然而,始作俑者脫下襯衫邊擦手,邊不鹹不淡的丟了兩個字:“報警。”
他瞟了眼躺在地上不知是死是活的劉總,回頭麵無表情的繼續說道:“把這人渣丟局子裏去住幾天。”
“報警?這怎麽個報法啊?”燕安南有氣無力的摸了把臉,用手肘推了下他,小聲嘀咕:“是誰說自己是商人不是流氓的?提醒一下哈,貌似是你動手打了人家哈,而且打的人家連還手之力都沒有,看樣子傷的還挺重,報警會不會有點兒…莫名其妙…”
洛冥眼裏放出的冷箭頓時讓燕安南的心肝小弧度的顫抖了一下,立馬嬉皮笑臉的改了口:“得呢!四爺要是還沒消氣兒,您繼續,繼續,醉迷處理一兩具屍體的能力還是有的。”
還沒等洛冥發號施令,燕安南又不怕死的開口道:“不過呢,你把人弄進去,或者是弄死,這罪名怎麽給人家弄頭上啊?醉酒鬥毆的話,不是連你自己也得進去蹲幾天嗎?”

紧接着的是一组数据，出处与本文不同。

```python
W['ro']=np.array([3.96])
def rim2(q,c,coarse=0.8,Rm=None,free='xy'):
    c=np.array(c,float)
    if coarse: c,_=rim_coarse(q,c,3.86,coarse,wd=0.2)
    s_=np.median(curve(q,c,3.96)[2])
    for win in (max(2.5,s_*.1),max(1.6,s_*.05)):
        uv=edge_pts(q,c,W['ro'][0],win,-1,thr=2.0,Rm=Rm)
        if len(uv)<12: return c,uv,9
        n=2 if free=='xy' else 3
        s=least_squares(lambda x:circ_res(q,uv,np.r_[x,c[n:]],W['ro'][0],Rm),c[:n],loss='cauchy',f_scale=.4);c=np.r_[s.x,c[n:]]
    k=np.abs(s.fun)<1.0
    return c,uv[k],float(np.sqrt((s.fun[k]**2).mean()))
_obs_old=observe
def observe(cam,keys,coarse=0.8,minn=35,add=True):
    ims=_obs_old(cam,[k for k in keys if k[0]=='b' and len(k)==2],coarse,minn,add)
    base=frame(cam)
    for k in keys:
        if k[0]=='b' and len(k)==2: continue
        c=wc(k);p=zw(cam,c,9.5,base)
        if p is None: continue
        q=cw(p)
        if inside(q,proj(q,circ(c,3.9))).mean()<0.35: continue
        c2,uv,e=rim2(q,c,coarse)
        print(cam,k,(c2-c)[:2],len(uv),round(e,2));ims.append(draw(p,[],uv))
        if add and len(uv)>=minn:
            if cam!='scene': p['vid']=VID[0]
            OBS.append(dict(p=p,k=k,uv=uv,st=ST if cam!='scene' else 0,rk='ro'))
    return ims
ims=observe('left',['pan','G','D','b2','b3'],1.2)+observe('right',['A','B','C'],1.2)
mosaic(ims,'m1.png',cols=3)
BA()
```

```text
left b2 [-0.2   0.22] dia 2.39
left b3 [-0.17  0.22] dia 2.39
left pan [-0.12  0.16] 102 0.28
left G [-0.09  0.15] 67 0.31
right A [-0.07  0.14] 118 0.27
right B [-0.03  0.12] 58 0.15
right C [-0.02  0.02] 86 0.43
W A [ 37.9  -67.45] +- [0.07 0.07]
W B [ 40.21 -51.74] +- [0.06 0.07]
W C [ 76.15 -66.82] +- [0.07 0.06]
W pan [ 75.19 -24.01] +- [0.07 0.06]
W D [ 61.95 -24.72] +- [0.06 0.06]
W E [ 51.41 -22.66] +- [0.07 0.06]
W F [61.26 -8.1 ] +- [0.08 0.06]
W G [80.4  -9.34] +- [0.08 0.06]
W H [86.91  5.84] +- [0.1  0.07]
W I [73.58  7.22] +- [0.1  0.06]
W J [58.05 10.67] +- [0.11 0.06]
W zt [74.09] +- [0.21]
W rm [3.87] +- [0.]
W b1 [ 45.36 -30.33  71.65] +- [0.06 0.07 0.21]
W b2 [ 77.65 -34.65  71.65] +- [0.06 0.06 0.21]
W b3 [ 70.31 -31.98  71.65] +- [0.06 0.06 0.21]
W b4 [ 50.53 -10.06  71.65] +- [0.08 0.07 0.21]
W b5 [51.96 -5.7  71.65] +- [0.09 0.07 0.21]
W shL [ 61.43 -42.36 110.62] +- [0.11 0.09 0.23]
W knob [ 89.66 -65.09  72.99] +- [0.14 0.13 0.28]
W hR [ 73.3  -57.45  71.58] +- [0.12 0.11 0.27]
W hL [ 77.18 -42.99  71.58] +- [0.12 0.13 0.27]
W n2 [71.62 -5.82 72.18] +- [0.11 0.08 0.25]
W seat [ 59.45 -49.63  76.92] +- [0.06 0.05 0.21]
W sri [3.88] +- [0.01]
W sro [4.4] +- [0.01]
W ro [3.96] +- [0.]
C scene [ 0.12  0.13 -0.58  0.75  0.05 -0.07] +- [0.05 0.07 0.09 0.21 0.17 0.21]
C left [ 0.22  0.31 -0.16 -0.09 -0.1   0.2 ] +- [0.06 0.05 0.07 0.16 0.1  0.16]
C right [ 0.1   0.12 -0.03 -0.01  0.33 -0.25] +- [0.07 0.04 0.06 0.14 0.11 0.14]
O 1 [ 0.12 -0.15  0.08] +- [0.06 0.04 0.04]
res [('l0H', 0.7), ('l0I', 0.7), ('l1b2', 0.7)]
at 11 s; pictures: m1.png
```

“誘拐、猥/褻未成年少女,這個理由還不夠?”洛冥語氣森森,始終沒看地上的女孩,說完扔了手裏擦了血的襯衫,就這麽光著精壯性感的上半身,往包廂外走。
“這是怎麽了?”
在門口與滿頭大汗返回來的梁鈺笙擦肩而過,頭也沒回,丟下句:“人帶你那去,我不知道我會做出什麽來。”
她還隻是個孩子,十八周歲還差三十九天,不能跟一個孩子較真,更何況還是她,這是他僅存的一絲理智。
可是,女孩的所作所為,哪一點像個孩子?為了幫夏啟超拉生意,竟然帶著安全套來這種地方,隻要一想,他就恨不得親手毀了她。
梁鈺笙擠進去一看,倒抽了口涼氣。
沙發旁,肥頭大耳的男人一臉血肉模糊的躺在地上,女孩躺在男人的旁邊,身上到處是血跡,瑟瑟發抖。
“還有氣。”一名黑西服打扮的保全員探了下男人的鼻息,對燕安南匯報道。
“還有氣就馬上給老子丟醫院去。”燕安南頭疼的揮了揮手:“清理一下,報警。”
另一個保全員把夏啟超一把擰起來丟在了沙發上,把女孩也扶了起來。
一旁的經理撥了報警電話,電話接通前,小聲試探性的問道:“Boss,是誘拐猥/褻未成年少女嗎?”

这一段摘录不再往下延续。